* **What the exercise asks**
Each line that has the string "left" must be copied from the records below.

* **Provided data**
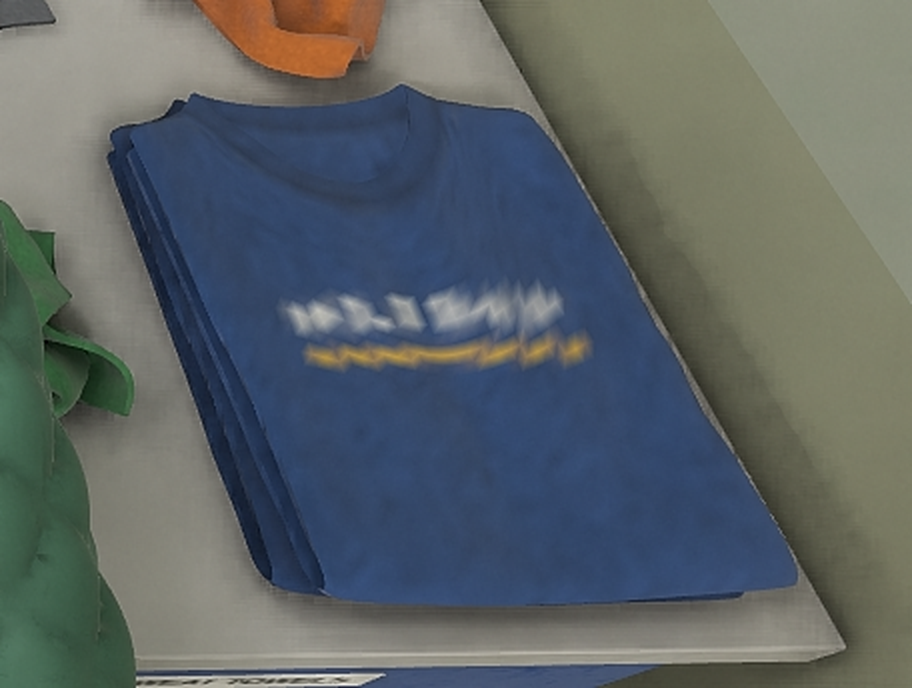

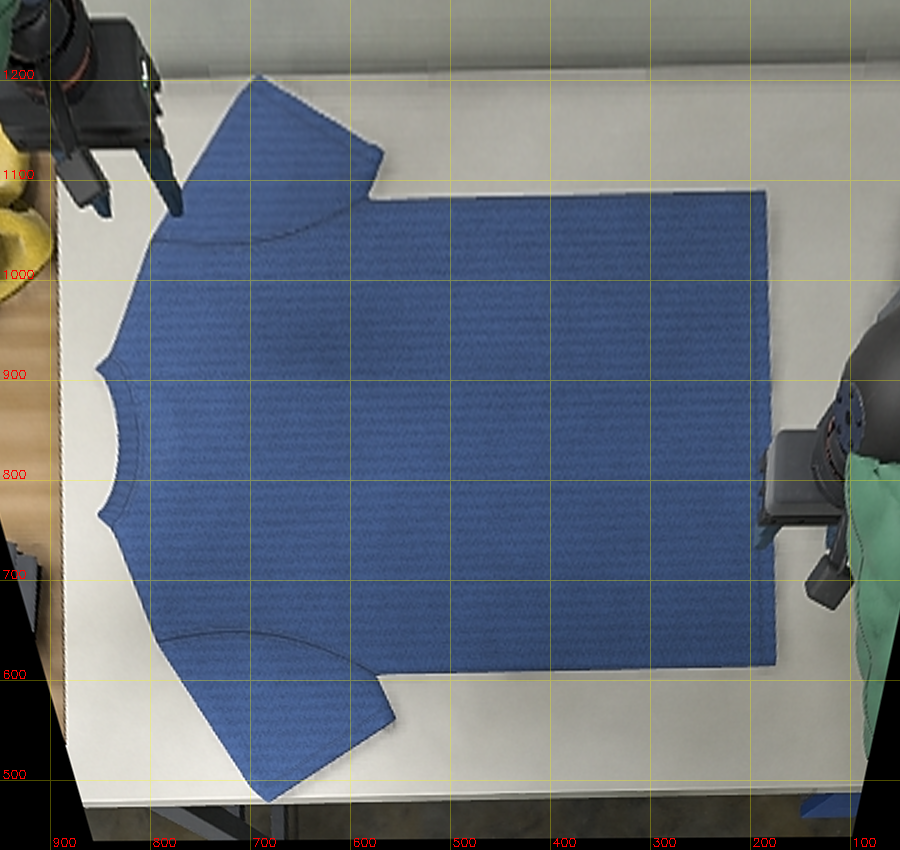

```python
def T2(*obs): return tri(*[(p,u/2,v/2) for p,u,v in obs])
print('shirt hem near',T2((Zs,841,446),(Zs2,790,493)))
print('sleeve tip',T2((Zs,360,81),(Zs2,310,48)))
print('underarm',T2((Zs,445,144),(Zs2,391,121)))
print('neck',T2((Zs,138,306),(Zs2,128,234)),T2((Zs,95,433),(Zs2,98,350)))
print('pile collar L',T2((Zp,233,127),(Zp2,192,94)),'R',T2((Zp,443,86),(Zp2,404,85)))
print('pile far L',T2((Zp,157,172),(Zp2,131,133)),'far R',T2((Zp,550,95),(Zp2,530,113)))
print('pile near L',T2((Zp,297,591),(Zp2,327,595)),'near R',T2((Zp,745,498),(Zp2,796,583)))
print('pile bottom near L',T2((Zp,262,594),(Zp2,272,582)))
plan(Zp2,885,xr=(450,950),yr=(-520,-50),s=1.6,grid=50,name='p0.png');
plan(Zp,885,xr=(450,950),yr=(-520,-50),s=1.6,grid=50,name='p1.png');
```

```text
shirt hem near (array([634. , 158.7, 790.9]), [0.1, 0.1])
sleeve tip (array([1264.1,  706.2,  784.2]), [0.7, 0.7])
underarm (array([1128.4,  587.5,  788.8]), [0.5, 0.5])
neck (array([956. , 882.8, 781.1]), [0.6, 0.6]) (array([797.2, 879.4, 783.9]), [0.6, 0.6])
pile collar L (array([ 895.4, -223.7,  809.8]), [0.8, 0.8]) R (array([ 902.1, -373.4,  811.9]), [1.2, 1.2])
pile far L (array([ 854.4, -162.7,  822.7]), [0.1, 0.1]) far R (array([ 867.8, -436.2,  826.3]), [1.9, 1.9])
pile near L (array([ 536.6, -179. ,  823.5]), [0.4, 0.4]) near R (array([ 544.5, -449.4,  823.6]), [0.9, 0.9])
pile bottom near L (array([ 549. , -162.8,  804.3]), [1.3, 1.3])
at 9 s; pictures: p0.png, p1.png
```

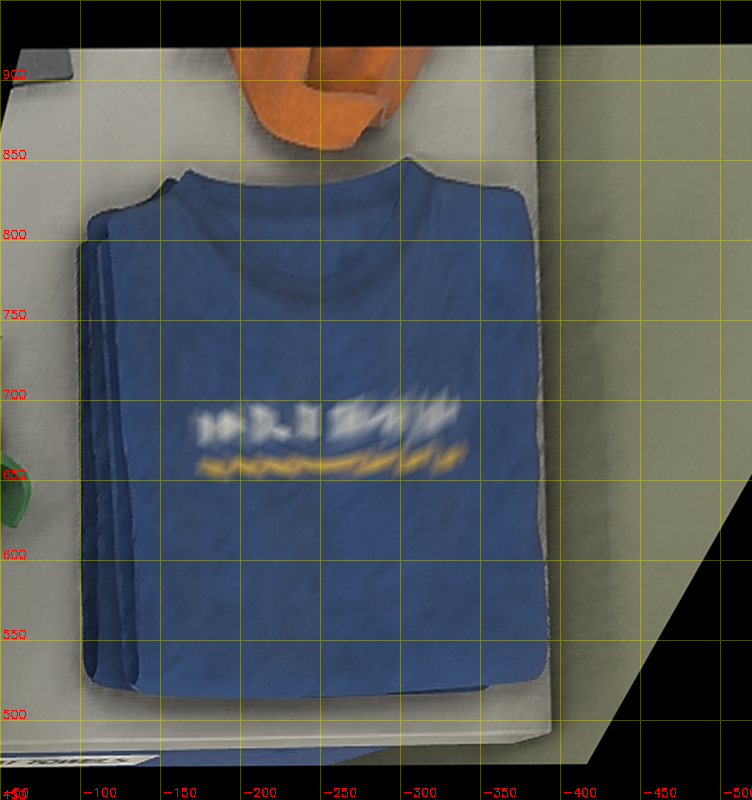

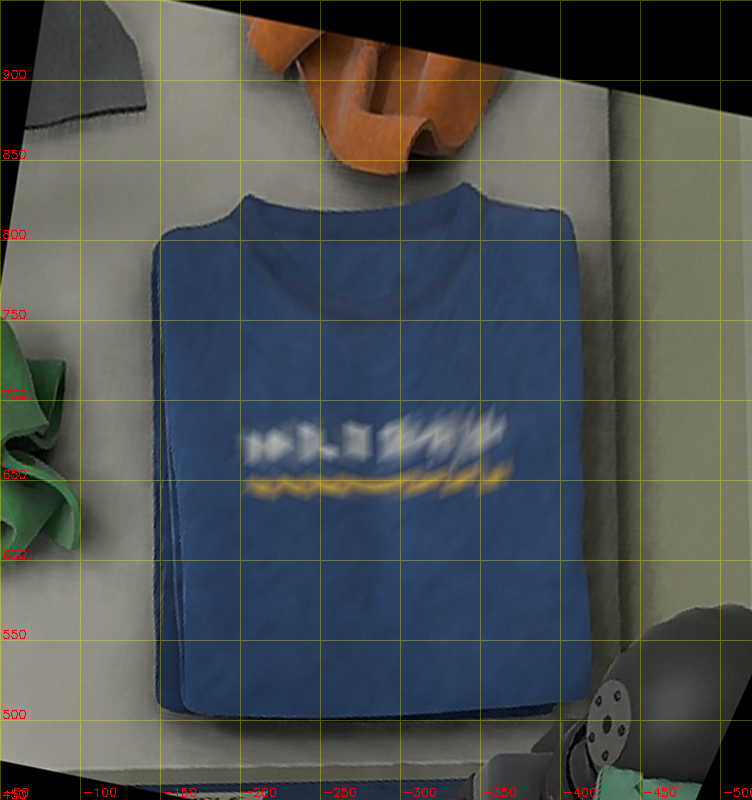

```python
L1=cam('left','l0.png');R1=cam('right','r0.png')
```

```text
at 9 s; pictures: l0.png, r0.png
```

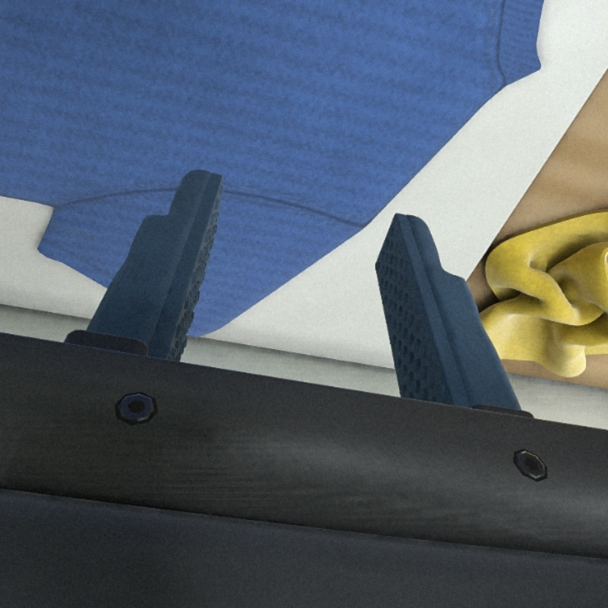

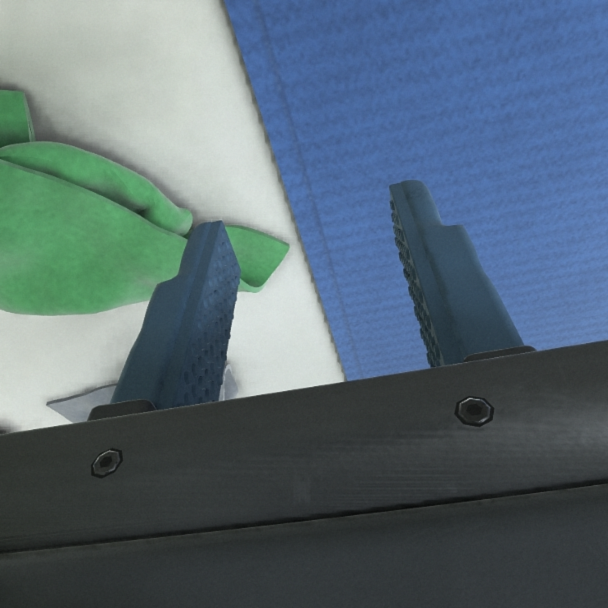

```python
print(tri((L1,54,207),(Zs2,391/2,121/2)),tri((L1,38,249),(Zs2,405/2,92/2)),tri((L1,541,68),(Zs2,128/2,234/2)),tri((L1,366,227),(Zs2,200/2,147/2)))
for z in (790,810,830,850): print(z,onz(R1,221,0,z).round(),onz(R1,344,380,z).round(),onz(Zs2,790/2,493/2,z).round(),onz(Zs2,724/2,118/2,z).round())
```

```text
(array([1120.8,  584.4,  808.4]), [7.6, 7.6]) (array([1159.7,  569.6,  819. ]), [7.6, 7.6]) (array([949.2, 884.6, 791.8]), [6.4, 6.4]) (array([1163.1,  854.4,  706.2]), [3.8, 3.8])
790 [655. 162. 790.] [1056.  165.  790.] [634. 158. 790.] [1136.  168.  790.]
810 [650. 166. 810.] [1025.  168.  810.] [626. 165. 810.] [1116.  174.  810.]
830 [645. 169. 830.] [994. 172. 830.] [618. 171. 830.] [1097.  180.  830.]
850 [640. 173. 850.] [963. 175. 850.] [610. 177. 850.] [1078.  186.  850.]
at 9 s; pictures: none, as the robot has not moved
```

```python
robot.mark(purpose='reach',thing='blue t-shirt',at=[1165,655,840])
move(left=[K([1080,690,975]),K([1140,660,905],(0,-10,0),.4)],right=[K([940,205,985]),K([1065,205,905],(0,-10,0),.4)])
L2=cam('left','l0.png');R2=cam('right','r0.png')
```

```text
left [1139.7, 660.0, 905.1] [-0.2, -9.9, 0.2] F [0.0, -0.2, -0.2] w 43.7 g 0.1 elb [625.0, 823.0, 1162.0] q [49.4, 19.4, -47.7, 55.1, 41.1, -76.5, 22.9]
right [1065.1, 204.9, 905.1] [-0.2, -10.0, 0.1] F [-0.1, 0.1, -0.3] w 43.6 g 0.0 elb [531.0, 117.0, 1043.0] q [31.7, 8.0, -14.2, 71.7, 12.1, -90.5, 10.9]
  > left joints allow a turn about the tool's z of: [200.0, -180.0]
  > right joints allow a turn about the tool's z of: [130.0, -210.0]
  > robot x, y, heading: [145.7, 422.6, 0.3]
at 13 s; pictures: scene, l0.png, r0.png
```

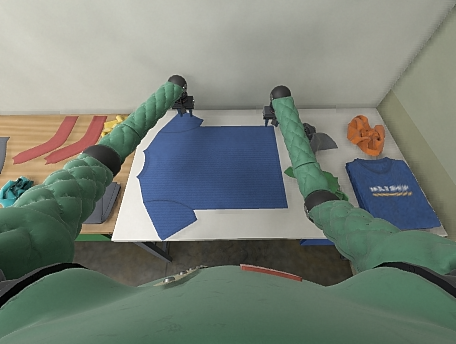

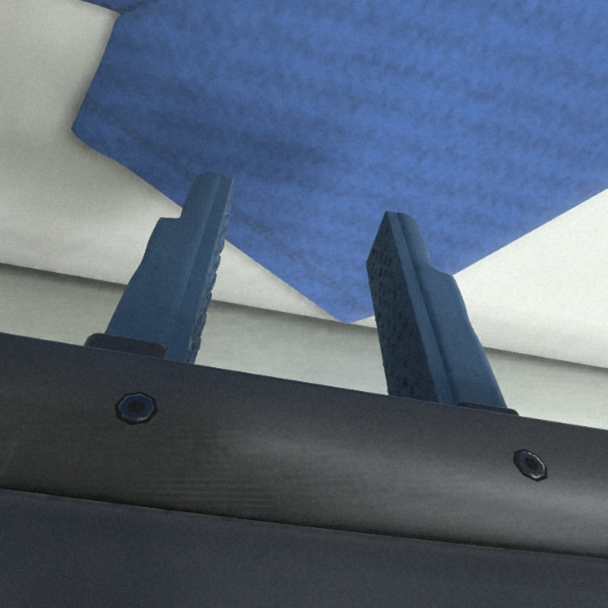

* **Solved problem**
L1=cam('left','l0.png');R1=cam('right','r0.png')
move(left=[K([1080,690,975]),K([1140,660,905],(0,-10,0),.4)],right=[K([940,205,985]),K([1065,205,905],(0,-10,0),.4)])
L2=cam('left','l0.png');R2=cam('right','r0.png')
left [1139.7, 660.0, 905.1] [-0.2, -9.9, 0.2] F [0.0, -0.2, -0.2] w 43.7 g 0.1 elb [625.0, 823.0, 1162.0] q [49.4, 19.4, -47.7, 55.1, 41.1, -76.5, 22.9]
  > left joints allow a turn about the tool's z of: [200.0, -180.0]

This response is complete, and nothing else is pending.